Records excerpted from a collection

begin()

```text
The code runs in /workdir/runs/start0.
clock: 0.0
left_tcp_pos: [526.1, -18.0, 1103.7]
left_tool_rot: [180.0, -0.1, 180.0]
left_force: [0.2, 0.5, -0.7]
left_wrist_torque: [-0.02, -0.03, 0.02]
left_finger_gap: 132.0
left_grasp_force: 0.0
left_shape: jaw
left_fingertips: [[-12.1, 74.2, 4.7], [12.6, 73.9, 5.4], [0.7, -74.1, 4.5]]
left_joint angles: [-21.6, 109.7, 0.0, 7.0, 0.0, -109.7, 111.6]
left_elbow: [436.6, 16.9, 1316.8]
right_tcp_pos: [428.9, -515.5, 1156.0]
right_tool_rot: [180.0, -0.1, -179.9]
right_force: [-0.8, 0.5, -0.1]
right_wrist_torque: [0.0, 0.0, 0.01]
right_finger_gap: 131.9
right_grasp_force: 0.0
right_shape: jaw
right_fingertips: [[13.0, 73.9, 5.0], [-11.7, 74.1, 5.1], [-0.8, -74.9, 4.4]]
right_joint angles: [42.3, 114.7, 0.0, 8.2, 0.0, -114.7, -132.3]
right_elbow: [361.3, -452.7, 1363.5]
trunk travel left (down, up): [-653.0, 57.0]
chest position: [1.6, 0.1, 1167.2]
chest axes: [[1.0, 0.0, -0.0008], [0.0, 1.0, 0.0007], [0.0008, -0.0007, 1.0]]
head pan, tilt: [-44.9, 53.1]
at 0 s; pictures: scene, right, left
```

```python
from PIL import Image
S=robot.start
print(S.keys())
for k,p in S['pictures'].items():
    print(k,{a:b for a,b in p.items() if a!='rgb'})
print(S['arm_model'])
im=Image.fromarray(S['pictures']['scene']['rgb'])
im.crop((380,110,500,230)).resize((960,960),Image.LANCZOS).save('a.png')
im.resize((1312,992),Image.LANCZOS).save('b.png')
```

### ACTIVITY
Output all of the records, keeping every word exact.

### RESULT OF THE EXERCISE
begin()

```text
The code runs in /workdir/runs/start0.
clock: 0.0
left_tcp_pos: [526.1, -18.0, 1103.7]
left_tool_rot: [180.0, -0.1, 180.0]
left_force: [0.2, 0.5, -0.7]
left_wrist_torque: [-0.02, -0.03, 0.02]
left_finger_gap: 132.0
left_grasp_force: 0.0
left_shape: jaw
left_fingertips: [[-12.1, 74.2, 4.7], [12.6, 73.9, 5.4], [0.7, -74.1, 4.5]]
left_joint angles: [-21.6, 109.7, 0.0, 7.0, 0.0, -109.7, 111.6]
left_elbow: [436.6, 16.9, 1316.8]
right_tcp_pos: [428.9, -515.5, 1156.0]
right_tool_rot: [180.0, -0.1, -179.9]
right_force: [-0.8, 0.5, -0.1]
right_wrist_torque: [0.0, 0.0, 0.01]
right_finger_gap: 131.9
right_grasp_force: 0.0
right_shape: jaw
right_fingertips: [[13.0, 73.9, 5.0], [-11.7, 74.1, 5.1], [-0.8, -74.9, 4.4]]
right_joint angles: [42.3, 114.7, 0.0, 8.2, 0.0, -114.7, -132.3]
right_elbow: [361.3, -452.7, 1363.5]
trunk travel left (down, up): [-653.0, 57.0]
chest position: [1.6, 0.1, 1167.2]
chest axes: [[1.0, 0.0, -0.0008], [0.0, 1.0, 0.0007], [0.0008, -0.0007, 1.0]]
head pan, tilt: [-44.9, 53.1]
at 0 s; pictures: scene, right, left
```

```python
from PIL import Image
S=robot.start
print(S.keys())
for k,p in S['pictures'].items():
    print(k,{a:b for a,b in p.items() if a!='rgb'})
print(S['arm_model'])
im=Image.fromarray(S['pictures']['scene']['rgb'])
im.crop((380,110,500,230)).resize((960,960),Image.LANCZOS).save('a.png')
im.resize((1312,992),Image.LANCZOS).save('b.png')
```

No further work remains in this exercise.